Sumber daya alam Indonesia tak lagi bisa diandalkan sebagai motor utama penggerak pertumbuhan ekonomi, karena stoknya yang makin menipis. Maka, industrialisasi harus kembali digeliatkan pemerintahan Presiden Terpilih Prabowo Subianto, setelah terus anjlok era Presiden Joko Widodo.
Ekonom Universitas Paramadina Wijayanto Samirin mengatakan, tipisnya stok sumber daya alam (SDA) Indonesia tercermin dari nilai cadangan terbukti atau proven reserved enam minerba utama. Nilainya hanya US$ 5,5 triliun, peringkat ke-15 dari 20 negara yang memiliki cadangan terbukti enam minerba utama dunia.
“Saat ini Indonesia menempati ranking ke-15 dalam proven reserved 6 minerba utama senilai US$ 5,5 triliun, karena populasinya besar jika dibagi per kapita maka Indonesia menempati ranking ke-39 di dunia dengan nilai US$ 19.600,” kata Wija dalam diskusi panel, dikutip Senin (23/9/2024).
Nilai proven reserved 6 mineral utama tertinggi ada di Amerika Serikat senilai US$ 35 triliun, Rusia diikuti di posisi kedua, dan Australia di posisi ketiga dengan nilai US$ 26 triliun. 6 mineral utama itu terdiri dari Gas, Nikel, Minyak Mentah, Batubara, Tembaga, Bauksit, dan Besi.

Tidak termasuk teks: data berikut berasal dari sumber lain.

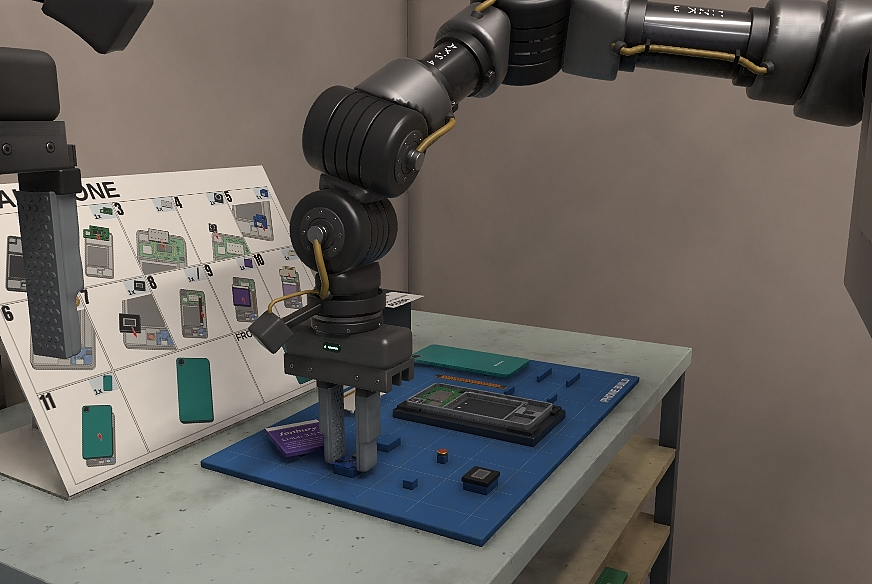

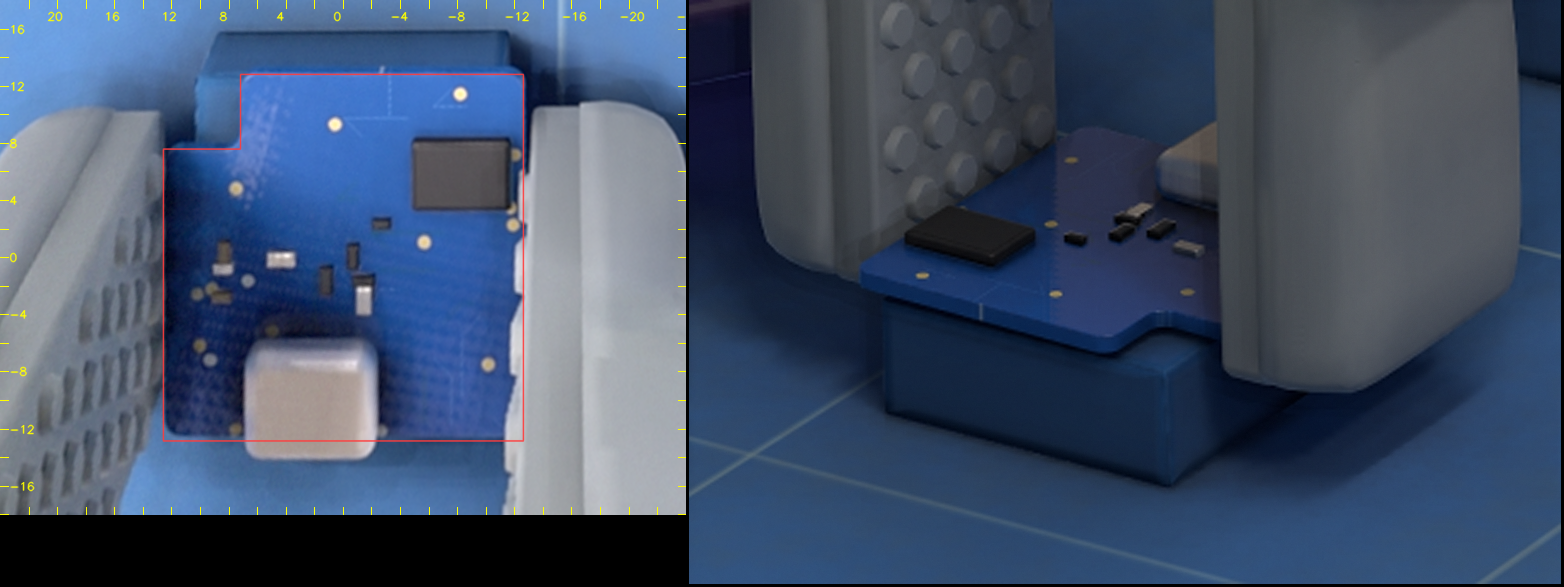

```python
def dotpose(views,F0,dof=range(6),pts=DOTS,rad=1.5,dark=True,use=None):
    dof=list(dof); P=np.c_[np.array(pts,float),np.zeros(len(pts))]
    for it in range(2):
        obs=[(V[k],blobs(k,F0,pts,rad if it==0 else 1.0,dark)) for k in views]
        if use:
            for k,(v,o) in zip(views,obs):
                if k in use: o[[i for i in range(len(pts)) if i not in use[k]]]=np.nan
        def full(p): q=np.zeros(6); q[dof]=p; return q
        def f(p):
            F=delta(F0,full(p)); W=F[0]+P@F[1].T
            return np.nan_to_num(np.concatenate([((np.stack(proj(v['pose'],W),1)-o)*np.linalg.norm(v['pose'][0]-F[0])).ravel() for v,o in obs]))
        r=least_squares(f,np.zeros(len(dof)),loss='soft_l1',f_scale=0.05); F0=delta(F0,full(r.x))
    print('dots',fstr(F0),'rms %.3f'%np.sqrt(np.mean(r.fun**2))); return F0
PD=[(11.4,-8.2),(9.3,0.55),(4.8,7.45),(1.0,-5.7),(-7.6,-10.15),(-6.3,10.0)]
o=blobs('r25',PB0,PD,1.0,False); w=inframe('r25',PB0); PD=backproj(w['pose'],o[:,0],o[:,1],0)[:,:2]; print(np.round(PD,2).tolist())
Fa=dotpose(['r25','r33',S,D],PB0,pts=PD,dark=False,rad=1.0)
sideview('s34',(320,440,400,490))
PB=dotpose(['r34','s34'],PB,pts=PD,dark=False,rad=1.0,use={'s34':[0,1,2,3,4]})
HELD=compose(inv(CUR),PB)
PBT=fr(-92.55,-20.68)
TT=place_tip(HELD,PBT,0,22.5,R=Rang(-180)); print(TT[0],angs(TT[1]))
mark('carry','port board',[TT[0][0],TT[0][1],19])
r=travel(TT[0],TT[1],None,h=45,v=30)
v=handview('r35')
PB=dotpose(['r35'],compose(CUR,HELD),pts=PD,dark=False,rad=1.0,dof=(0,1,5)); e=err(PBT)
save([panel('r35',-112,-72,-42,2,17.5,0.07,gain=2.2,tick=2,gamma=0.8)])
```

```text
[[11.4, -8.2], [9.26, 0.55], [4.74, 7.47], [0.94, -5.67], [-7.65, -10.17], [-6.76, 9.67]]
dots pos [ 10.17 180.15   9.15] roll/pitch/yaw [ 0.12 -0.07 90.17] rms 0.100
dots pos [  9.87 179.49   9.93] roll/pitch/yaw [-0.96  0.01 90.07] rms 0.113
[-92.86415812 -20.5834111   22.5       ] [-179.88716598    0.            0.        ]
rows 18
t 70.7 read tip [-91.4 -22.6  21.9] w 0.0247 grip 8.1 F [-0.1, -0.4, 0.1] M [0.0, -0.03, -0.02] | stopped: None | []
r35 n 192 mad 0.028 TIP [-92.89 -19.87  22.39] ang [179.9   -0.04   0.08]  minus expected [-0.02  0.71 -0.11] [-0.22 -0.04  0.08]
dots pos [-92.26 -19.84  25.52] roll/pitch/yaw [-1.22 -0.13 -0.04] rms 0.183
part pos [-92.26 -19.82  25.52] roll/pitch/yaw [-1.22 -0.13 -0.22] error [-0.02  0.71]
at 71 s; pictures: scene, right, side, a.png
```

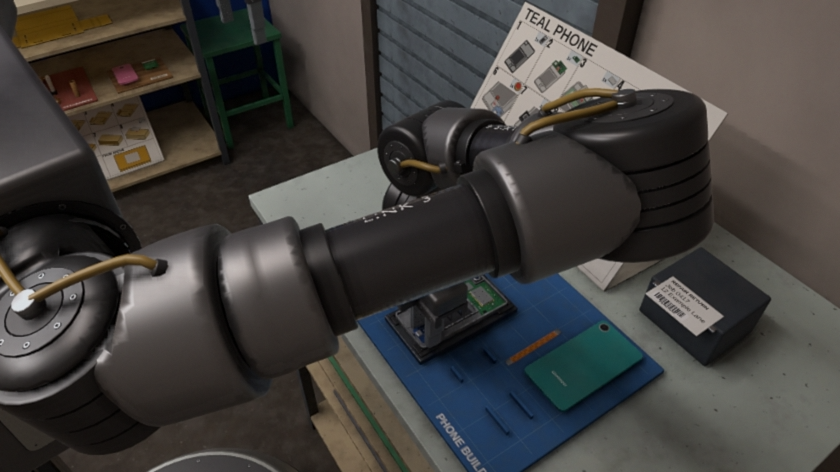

“Ini jelas harus di hemat dan berhati-hati, karena tidak bisa mensejahterakan 280 juta rakyat Indonesia, tentu saja hanya bisa mensejahterakan rakyat-rakyat tertentu yang kita sebut dengan oligarki,” tegasnya.
Karena itu, Wijayanto menekankan, Indonesia tak lagi bisa terus menerus mengandalkan sumber daya alamnya sebagai penopang aktivitas ekonomi ke depan. Sebab, terbukti selama ini terlalu mengandalkan SDA menyebabkan industrialisasi menjadi semakin tertinggal hingga menyebabkan munculnya fenomena deindustrialisasi.
Deindustrialisasi itu terjadi ketika share atau porsi industri manufaktur terhadap produk domestik bruto (PDB) kian terkikis. Wijayanto mengatakan, pada zaman orde baru share industri manufaktur terhadap PDB rata-rata masih sebesar 25%, namun kini di era satu dekade pemerintahan Jokowi tinggal 18,7%.
“Sejarah menunjukkan pengalaman negara-negara besar di dunia China, India, Inggris, Jepang dan Amerika, ekonomi mereka membesar karena terdongkrak oleh proses industrialisasi,” ucap Wijayanto.
Oleh sebab itu, Wijayanto menekankan, harapan untuk pemerintah mendatang idealnya fokus pada kualitas pertumbuhan bukan pada kecepatan di mana tidak menjadikan 8% pertumbuhan sebagai dogma, dengan cara mendorong industrialisasi.
“Ini dapat dilakukan dengan membantu para pelaku industri manufaktur karena mereka adalah the real hero, perbaiki kualitas perencanaan dengan tidak terburu-buru karena tragedi IKN dan kereta cepat KCIC adalah contoh nyata,” tutur Wijayanto.